Went to NY last November and did an amazing amount of the usual things that tourists do..TOTR, Central Park, Times Square, Grand Central Station ,walked the Brooklyn Bridge, went to the Met museum, saw Chinatown, saw the Christmas store front windows, saw one play on Broadway (they were on strike) ,rode the Staten Island Ferry, all the 'biggies'. Now I am going back again, for 5 days, and wondered what you all thought I should see this time that maybe most tourists don't get to see..you know, the 'real' NY. Since we did so much last year we did not spend a lot of time at each place, so this time we plan on zeroing in on a place and really 'seeing' it more thoroughly, which would allow us to see the neat, unusal places that we might normally miss. Can anyone come up with some ideas for me? I know you all can, you are all so helpful on this board and I have learned so much.

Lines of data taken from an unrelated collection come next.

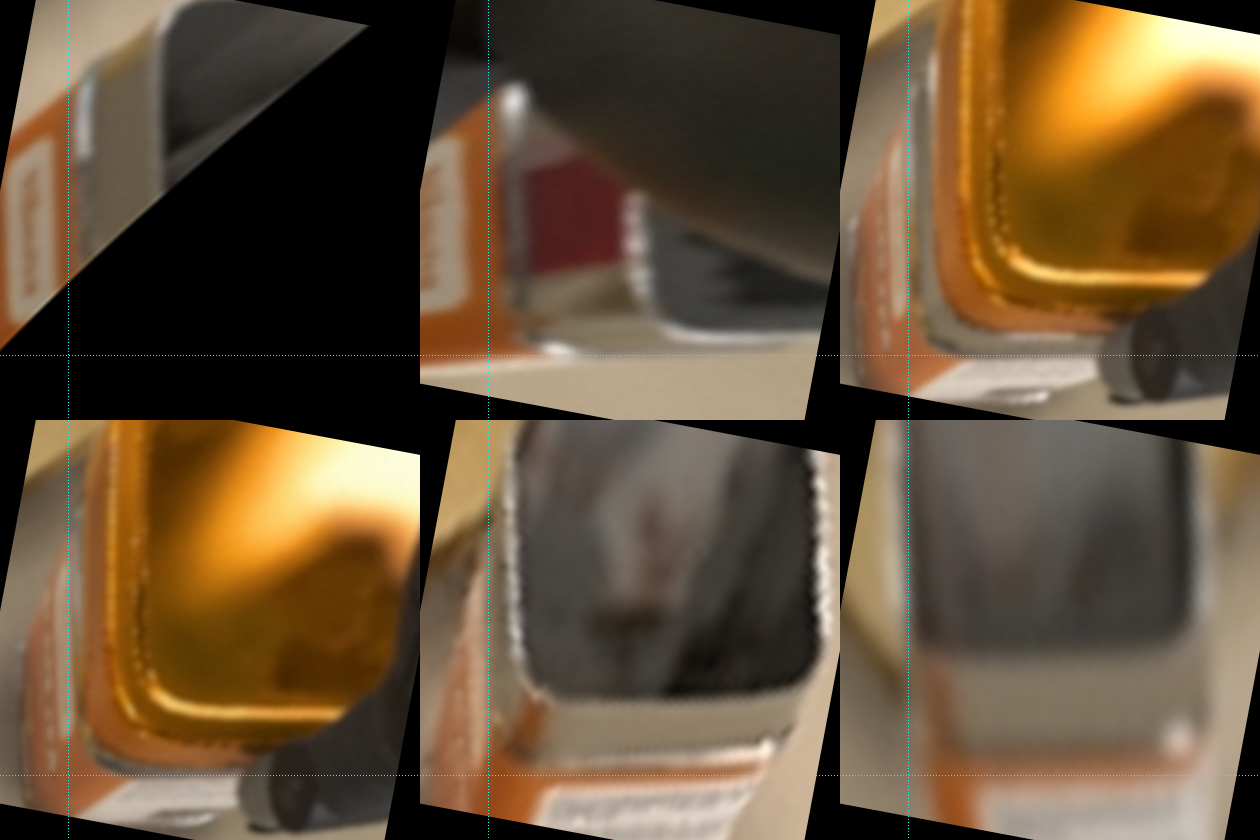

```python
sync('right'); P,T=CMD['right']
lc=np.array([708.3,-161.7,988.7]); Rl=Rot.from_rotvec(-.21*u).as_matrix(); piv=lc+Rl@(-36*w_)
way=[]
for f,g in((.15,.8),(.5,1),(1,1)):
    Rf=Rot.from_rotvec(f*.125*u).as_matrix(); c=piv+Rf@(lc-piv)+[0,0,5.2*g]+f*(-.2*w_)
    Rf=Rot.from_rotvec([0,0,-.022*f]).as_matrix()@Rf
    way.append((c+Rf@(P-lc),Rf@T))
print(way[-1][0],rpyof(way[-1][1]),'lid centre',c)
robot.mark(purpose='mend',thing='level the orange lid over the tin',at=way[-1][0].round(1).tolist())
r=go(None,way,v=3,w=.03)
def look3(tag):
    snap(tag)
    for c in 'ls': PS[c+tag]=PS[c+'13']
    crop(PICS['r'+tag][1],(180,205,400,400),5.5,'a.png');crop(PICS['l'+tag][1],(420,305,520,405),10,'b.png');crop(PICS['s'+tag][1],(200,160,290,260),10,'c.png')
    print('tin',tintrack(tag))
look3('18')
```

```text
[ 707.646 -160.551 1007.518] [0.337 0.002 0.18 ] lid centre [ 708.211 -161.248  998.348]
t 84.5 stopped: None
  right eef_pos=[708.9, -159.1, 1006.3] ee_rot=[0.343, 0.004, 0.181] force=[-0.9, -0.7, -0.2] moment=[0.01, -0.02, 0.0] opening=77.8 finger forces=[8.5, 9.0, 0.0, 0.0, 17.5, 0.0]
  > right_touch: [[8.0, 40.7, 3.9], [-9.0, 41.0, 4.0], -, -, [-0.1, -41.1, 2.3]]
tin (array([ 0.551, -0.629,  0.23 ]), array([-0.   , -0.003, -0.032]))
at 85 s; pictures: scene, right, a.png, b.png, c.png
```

As for the types of things we might like to see or do, you can tell from the places we saw already that we like a variety of things. We are 2 woman of an 'age'. not young, not old, but in the 'middle' so we are up for some challenges but not really interested in the fast paced younger style that someone in their 20's might find interesting. Is that enough information about what we might like? Getting around is easy for us..we used the Subway, the bus system, and taxi's fairly easily and we will be staying in Times Square so we will be cental.

We did not really see much in the upper East or West side mostly because we were not sure what we should be looking for. Is it worthwhile for use to spend some time there?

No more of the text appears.